This was the week of almost $120 oil. it was also a week when much attention turned to natural gas - futures prices have almost doubled since last August and recently accelerated. Demand for Natural gas for power generation has been rising - and global demand may be changing market dynamics.
Historically the price of natural gas tracked that of oil. As recently as 2004, there tended to be a ratio of 6000 cf of gas for one barrel of oil. Since 2005, though this relationship seems to have broken down. Natural gas has been on its own timeline, zooming to record highs in the fall of 2005, before falling. For market actors, natural gas has tended to be a seasonal play - with summer surplus being injected for winter fuel. Is the rise a delayed reaction to the increase in the price of oil, or is it the result of innate aspects of the natural gas market?

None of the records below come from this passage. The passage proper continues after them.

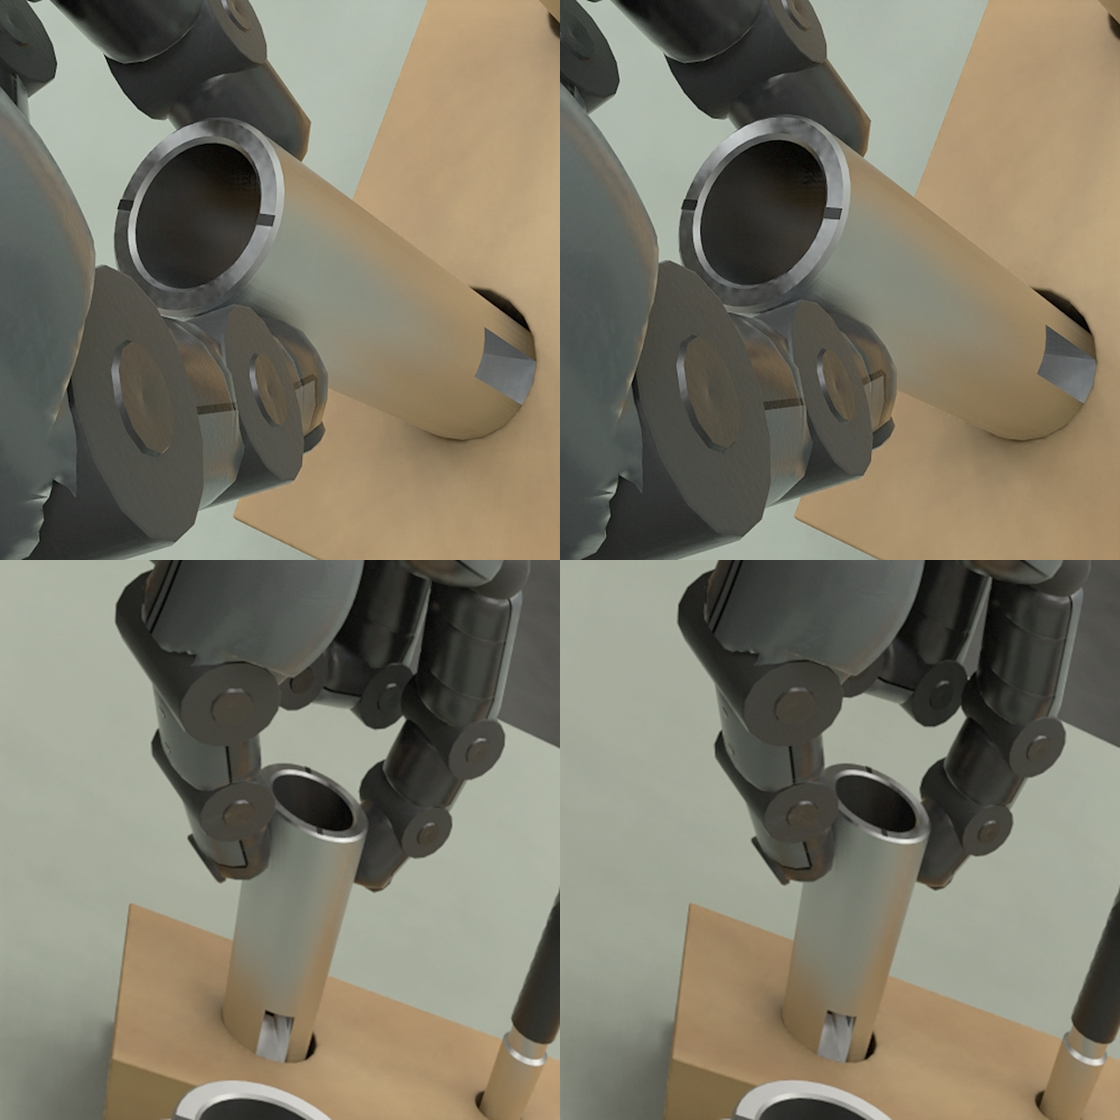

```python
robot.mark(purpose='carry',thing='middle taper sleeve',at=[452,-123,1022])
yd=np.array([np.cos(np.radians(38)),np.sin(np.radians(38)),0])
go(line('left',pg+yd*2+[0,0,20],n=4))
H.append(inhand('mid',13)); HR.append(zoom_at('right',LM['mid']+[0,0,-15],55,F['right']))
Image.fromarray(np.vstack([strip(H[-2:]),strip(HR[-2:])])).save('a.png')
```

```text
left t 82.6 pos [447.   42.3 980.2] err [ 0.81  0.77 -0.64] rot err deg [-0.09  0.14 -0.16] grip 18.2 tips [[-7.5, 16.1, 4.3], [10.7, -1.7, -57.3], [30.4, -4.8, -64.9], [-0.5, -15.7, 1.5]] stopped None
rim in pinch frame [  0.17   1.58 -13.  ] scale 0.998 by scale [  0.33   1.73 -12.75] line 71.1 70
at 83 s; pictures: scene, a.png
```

Natural gas has been a regional market, and one with short pipelines, with neither producers or consumers having many options of alternative counterparties. Thus the Latin american market was separate from that of north america which was separate from Europe (and Asia was relatively in the cold because it receives most energy by boat. Yet technological change (the shift to LNG and the plants to liquify and regassify the fuel) could change that somewhat.
At the same time, with rising demand for power generation, natural gas is more attractive and (for now at least) there are supply limitations and rising global demand. It is cleaner than coal which globally outstrips it for electrical purposes. Yet even carbon conscious European countries are returning to coal. CERA suggests that the advent of LNG, and the release of new supplies (up by as much as 30%), natural gas could finally become a global commodity, with transport made easier and new supplies not tied to a given consumer. Doing so opens up new markets- but its not completely revolutionary. Regional pipelines still deliver most natural gas. And their routings and the contracts that go along with them will still deliver most supplies.
Asian demand is rising
Like oil, the natural gas market is undergoing a geographic shift in its center of gravity in terms of consumption growth (increasingly in Asia) and its producers. Yet also like oil there are The countries with the largest proven gas reserves are Russia, Iran and Qatar. Russia is the current largest gas exporter but Qatar exports the most LNG - and hopes to double output within the next few years.
Asian countries used to have little opportunity to use natural gas. LNG is changing this, and natural gas is gaining a place in the energy mix, with many countries have been locking in contracts - even if it is at a higher price.
Yet prices are sticky. Natural gas still tends to be sold in long-term (minimum five year contracts) pegged to a given oil price. Given the difficulties of transporting gas, these pipelines have tended to be relatively short and until the advent of liquification, regional in scope, eg connecting the US and Canada, from Russia to Europe etc.
Convergence to Global Pricing?
Pricing too has tended to be regional. And prices may vary greatly on when contracts were negotiated. Now with a more global trade, prices might coalesce. the combination of long term contracts and regional dynamics does mean that prices vary widely. A recent piece by Ann Davis and Russell Gold in the Wall Street Journal details the domino effect of rising prices
Prevailing US prices remain well below the cost paid by Asian countries for their LNG shipments and with domestic natural gas production rising, imports are falling (now at a 5-yr low), shielding the US from rising global prices. Yet the North American market is not an island. So far though relatively ample North American supplies have shielded prices. Yet Wood Mackenzie suggests as more is absorbed on the continent (especially as Canadian production plateaus and the results of more US drilling are absorbed), the US will be forced to import more - and take the set prices.
Yet for now, the Federal Reserve Bank of Dallas suggests, inventories are high enough to keep prices relatively moderate and far below the normal link with oil.
OPEC estimates that natural gas demand will almost double by 2030 - or almost 2.4% annual growth, outpacing demand for oil or coal.
How much new supply?
The real question is how much new supply and when. Qatar insists that despite some delays, its planned expansion, doubling LNG production to about 77mcf/yr and possibly even more by 2013. By 2012, many more countries will have the capacity to import LNG. Even before that some new supplies may be forthcoming. High prices support drilling in existing sites.
For some countries new supply creates an opportunity to shift suppliers or change routes. The EU is looking for all options (Algeria, Qatar and Central Asia - for more on the latter see the post right before this. )
Some supply estimates might be over optimistic, especially if fast-growing emerging economies keep increasing demand, including the gas exporters themselves. Many might be as energy rich but power-less with real electricity shortages. Limitations on gas supply in the GCC could curb growth given that all of the megacities and petrochemical plants need electrical supplies - and could have spillovers on net exports. At present. Qatar consumes much of its production domestically and most of its neighbours have gas attached only to oil fields, making extraction difficult. but with prices rising more projects (such as a UAE sour gas project) become economically viable. A bloomberg article suggested that export restrictions and supply disruptions might decrease the output of much new supply from Nigeria and Egypt or delay its emergence.
Of course should gas prices continue to climb at the same time that producers increase output, we might may be talking about even more LNGdollars. After all estimates of Qatar's national wealth take into account its coming natural gas windfall.